Kathryn Reklis

Kathryn Reklis is Assistant Professor of Modern Protestant Theology at Fordham University in New York City. She holds a PhD in religious studies from Yale University. Her first book, Theology and the Kinesthetic Imagination: Jonathan Edwards and the Making of Modernity (Oxford University Press, 2014), explores the intersection of theology and performance studies to investigate the role of the body, desire, and beauty as sources for theological knowledge in the making of modernity. She is the co-founder of The Moth Chase, a blog on pop culture, gender, and religion and a regular contributor to the "On Media" column at The Christian Century. She is also a Research Fellow for the New Media Project at the Christian Theological Seminary in Indianapolis and Co-Director of the Institute for Art, Religion, and Social Justice at Union Theological Seminary, where she served as Director of Theological Initiatives and Senior Adviser to the President from 2008-2011.

Posts by Kathryn Reklis:

Tuesday, March 3rd, 2015

Give me that digital religion

Every Sunday night in Omaha, Nebraska, a small group gathers in a United Church of Christ church lobby to watch and participate in a streaming video broadcast called Darkwood Brew. Both the project and the space—which has been transformed into a hip coffee shop—feel more of a piece with evangelical strategies to attract new members than with the trappings of Midwestern mainline Protestants. The crowd itself is relatively sparse, and much older than you might expect for such an experiment: a couple dozen people, most between 40 and 60 years of age.

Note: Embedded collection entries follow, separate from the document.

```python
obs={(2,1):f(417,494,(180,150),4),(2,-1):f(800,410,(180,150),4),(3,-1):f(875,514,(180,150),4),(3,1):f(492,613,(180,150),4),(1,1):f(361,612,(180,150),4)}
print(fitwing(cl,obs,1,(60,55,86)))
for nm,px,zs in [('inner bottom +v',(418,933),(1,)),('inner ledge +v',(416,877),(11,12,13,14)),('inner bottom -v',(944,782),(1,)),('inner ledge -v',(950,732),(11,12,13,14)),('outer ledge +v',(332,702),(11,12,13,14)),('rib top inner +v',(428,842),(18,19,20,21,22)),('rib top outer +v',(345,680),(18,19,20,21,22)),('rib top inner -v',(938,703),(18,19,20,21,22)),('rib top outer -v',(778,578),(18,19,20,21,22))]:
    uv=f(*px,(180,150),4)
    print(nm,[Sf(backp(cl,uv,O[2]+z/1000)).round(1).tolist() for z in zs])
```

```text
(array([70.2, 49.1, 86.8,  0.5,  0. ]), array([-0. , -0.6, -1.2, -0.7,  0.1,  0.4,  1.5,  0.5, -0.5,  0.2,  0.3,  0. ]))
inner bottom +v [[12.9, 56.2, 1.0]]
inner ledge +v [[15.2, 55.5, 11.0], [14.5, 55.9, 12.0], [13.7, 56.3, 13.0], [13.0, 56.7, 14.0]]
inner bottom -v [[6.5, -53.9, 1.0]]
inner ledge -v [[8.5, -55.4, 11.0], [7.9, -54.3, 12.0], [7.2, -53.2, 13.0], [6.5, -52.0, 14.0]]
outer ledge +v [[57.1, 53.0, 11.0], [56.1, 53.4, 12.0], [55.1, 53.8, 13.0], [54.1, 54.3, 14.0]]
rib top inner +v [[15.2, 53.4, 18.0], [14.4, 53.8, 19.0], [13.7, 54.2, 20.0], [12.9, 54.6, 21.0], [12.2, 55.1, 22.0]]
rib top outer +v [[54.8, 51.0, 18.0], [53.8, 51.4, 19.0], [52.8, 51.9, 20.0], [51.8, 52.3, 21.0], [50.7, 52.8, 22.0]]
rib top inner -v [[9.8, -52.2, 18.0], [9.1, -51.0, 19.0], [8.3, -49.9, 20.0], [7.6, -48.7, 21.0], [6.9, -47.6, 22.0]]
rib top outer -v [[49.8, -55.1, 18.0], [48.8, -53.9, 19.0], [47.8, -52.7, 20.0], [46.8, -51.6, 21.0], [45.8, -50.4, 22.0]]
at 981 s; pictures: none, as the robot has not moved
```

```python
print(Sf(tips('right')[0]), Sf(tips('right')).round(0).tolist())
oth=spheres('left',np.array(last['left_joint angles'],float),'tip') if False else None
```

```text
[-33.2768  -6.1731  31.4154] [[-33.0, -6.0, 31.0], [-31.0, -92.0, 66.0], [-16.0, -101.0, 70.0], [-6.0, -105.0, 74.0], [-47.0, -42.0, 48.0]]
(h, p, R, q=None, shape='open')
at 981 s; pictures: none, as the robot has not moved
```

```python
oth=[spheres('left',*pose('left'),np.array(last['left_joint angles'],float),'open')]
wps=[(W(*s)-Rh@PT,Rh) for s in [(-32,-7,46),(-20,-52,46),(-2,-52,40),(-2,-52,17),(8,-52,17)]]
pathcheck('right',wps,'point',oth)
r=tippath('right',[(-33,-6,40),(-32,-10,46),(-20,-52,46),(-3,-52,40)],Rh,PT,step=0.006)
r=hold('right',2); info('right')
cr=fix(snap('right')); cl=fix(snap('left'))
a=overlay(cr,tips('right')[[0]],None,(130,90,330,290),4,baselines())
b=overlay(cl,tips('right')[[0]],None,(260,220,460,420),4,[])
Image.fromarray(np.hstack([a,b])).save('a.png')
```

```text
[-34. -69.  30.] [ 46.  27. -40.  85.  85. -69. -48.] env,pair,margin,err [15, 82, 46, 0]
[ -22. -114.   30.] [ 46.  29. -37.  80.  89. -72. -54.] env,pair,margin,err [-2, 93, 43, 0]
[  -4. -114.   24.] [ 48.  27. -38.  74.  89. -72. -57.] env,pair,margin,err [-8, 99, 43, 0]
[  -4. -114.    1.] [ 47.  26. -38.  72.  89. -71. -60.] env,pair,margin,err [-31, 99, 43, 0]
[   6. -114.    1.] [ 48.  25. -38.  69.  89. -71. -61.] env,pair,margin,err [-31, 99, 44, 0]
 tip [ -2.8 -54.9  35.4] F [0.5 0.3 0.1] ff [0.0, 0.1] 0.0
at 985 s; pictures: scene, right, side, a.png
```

I visited Countryside Community Church in fall 2011 as a Research Fellow for the New Media Project (housed at the Christian Theological Seminary in Indianapolis). Darkwood Brew was one of six case studies chosen for the first phase of the New Media Project’s research into how Christian communities in the United States are using, and theologically interpreting, new digital technologies. On its website, Darkwood Brew is described as “a groundbreaking interactive web television program and spiritual gathering that explores progressive/emerging Christian faith and values.” There is some debate among the participants themselves about whether or not the live stream counts as a church service; despite the fact that the weekly program features bible study, discussion, music, and concludes with the Christian rite of communion, most resist the language of “church” to describe what is happening.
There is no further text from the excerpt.